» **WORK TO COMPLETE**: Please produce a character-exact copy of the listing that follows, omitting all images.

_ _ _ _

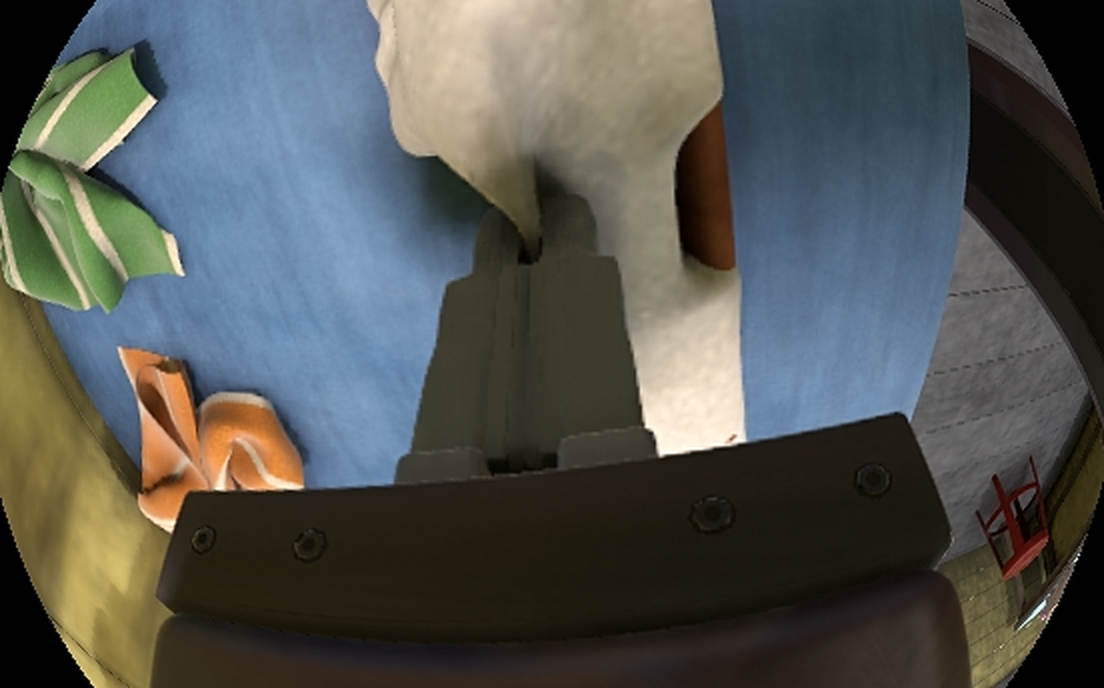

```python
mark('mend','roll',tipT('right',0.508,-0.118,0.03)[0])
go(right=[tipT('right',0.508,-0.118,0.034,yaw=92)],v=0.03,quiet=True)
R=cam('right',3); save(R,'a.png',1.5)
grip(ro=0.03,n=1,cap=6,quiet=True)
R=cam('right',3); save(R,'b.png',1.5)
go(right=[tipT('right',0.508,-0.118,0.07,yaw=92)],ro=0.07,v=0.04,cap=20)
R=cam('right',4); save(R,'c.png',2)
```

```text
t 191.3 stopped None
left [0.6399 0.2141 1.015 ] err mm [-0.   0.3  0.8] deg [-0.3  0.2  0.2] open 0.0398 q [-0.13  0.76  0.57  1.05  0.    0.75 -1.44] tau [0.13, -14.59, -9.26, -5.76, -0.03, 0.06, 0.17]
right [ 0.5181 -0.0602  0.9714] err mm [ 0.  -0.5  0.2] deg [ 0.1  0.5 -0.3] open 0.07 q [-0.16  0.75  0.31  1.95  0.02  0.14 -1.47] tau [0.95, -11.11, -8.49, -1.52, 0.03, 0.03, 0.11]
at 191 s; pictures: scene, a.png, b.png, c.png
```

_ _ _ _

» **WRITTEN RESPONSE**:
```python
mark('mend','roll',tipT('right',0.508,-0.118,0.03)[0])
go(right=[tipT('right',0.508,-0.118,0.034,yaw=92)],v=0.03,quiet=True)
R=cam('right',3); save(R,'a.png',1.5)
grip(ro=0.03,n=1,cap=6,quiet=True)
R=cam('right',3); save(R,'b.png',1.5)
go(right=[tipT('right',0.508,-0.118,0.07,yaw=92)],ro=0.07,v=0.04,cap=20)
R=cam('right',4); save(R,'c.png',2)
```

```text
t 191.3 stopped None
left [0.6399 0.2141 1.015 ] err mm [-0.   0.3  0.8] deg [-0.3  0.2  0.2] open 0.0398 q [-0.13  0.76  0.57  1.05  0.    0.75 -1.44] tau [0.13, -14.59, -9.26, -5.76, -0.03, 0.06, 0.17]
right [ 0.5181 -0.0602  0.9714] err mm [ 0.  -0.5  0.2] deg [ 0.1  0.5 -0.3] open 0.07 q [-0.16  0.75  0.31  1.95  0.02  0.14 -1.47] tau [0.95, -11.11, -8.49, -1.52, 0.03, 0.03, 0.11]
at 191 s; pictures: scene, a.png, b.png, c.png
```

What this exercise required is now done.